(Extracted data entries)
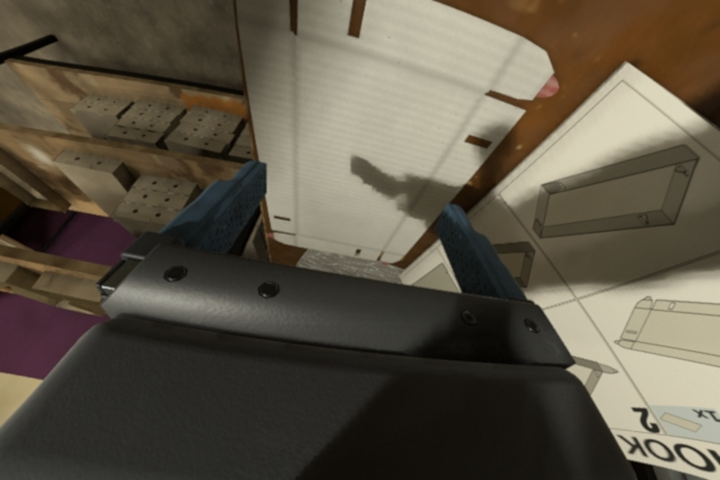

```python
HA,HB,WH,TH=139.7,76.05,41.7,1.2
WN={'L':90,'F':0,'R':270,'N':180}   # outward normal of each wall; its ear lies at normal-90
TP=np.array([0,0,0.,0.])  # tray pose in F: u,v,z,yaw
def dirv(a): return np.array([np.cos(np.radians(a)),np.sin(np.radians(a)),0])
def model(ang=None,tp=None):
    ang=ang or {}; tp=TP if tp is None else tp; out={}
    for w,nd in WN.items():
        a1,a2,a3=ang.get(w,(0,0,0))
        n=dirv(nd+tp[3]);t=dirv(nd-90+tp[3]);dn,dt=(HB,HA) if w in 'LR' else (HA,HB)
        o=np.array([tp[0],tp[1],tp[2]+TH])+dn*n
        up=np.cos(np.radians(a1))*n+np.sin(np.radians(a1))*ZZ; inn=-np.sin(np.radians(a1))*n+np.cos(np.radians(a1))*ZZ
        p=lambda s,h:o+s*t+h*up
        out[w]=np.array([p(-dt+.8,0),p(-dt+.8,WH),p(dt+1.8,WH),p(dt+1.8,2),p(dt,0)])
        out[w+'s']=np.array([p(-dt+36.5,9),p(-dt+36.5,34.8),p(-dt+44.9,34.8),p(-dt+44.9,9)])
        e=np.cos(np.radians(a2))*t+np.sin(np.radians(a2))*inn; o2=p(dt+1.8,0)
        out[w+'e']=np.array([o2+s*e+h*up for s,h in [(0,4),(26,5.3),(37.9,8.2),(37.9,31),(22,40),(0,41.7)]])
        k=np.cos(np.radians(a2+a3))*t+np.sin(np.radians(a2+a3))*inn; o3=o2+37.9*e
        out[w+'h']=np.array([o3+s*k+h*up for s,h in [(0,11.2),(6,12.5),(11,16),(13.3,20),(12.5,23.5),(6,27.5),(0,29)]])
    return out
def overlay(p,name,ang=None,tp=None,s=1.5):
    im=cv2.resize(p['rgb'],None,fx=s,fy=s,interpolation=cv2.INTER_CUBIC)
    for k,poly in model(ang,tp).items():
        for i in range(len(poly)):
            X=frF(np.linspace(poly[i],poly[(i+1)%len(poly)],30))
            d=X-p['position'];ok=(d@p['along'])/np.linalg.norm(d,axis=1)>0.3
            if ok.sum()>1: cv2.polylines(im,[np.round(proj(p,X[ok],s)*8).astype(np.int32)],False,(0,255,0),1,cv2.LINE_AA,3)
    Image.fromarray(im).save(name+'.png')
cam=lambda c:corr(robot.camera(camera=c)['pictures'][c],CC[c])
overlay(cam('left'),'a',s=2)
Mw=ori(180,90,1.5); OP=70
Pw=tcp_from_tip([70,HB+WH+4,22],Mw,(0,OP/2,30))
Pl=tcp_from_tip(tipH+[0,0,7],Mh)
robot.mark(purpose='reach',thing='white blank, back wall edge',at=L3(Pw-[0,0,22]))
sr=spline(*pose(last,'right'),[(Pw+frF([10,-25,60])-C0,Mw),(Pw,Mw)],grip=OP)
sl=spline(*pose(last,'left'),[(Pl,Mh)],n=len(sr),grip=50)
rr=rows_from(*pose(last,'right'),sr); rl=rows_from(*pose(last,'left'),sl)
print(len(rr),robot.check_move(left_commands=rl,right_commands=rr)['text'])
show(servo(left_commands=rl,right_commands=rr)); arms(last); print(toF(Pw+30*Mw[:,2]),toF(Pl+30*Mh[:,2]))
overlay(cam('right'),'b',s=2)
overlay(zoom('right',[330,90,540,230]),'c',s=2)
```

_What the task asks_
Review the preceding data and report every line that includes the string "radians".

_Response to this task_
def dirv(a): return np.array([np.cos(np.radians(a)),np.sin(np.radians(a)),0])
        up=np.cos(np.radians(a1))*n+np.sin(np.radians(a1))*ZZ; inn=-np.sin(np.radians(a1))*n+np.cos(np.radians(a1))*ZZ
        e=np.cos(np.radians(a2))*t+np.sin(np.radians(a2))*inn; o2=p(dt+1.8,0)
        k=np.cos(np.radians(a2+a3))*t+np.sin(np.radians(a2+a3))*inn; o3=o2+37.9*e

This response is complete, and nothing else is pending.